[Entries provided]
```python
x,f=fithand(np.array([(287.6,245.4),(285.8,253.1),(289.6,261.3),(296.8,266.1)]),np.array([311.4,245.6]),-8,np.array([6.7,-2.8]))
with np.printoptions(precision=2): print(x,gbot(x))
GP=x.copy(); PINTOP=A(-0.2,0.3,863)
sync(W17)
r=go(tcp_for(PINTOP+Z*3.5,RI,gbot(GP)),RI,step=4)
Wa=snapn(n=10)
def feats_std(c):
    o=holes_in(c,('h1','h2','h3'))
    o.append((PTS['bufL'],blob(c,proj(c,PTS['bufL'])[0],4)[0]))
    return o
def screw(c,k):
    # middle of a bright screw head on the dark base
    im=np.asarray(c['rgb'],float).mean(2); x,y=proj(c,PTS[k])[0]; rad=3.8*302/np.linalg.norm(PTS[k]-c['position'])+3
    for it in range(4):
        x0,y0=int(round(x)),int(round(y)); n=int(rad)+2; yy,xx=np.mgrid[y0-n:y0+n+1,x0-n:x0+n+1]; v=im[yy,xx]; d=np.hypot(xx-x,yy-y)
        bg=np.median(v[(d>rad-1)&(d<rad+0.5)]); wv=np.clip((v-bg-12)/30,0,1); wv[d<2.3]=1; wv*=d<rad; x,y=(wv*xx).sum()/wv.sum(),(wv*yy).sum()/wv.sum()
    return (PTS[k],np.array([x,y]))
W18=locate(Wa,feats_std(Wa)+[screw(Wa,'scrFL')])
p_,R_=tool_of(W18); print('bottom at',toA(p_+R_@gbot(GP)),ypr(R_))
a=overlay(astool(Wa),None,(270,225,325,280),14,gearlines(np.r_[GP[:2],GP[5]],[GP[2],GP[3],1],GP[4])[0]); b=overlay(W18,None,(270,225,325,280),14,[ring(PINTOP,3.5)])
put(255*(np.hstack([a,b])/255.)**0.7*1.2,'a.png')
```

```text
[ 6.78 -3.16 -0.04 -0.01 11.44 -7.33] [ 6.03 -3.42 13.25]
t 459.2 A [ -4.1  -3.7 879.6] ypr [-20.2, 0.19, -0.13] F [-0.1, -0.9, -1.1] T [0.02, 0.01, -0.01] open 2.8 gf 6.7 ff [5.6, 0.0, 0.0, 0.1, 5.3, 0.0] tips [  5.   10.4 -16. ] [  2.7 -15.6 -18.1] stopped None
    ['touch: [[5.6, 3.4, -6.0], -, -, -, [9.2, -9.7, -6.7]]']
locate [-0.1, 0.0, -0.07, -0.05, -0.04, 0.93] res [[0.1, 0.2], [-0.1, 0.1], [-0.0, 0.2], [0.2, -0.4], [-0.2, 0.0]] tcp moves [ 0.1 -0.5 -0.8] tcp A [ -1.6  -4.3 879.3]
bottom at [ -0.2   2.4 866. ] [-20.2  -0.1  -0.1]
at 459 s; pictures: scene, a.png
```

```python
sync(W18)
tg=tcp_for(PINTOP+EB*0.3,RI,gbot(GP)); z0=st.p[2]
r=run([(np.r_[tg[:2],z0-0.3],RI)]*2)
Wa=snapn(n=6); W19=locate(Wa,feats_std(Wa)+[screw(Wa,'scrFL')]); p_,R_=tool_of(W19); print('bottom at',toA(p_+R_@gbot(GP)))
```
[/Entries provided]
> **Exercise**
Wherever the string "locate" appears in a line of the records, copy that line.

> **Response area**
W18=locate(Wa,feats_std(Wa)+[screw(Wa,'scrFL')])
locate [-0.1, 0.0, -0.07, -0.05, -0.04, 0.93] res [[0.1, 0.2], [-0.1, 0.1], [-0.0, 0.2], [0.2, -0.4], [-0.2, 0.0]] tcp moves [ 0.1 -0.5 -0.8] tcp A [ -1.6  -4.3 879.3]
Wa=snapn(n=6); W19=locate(Wa,feats_std(Wa)+[screw(Wa,'scrFL')]); p_,R_=tool_of(W19); print('bottom at',toA(p_+R_@gbot(GP)))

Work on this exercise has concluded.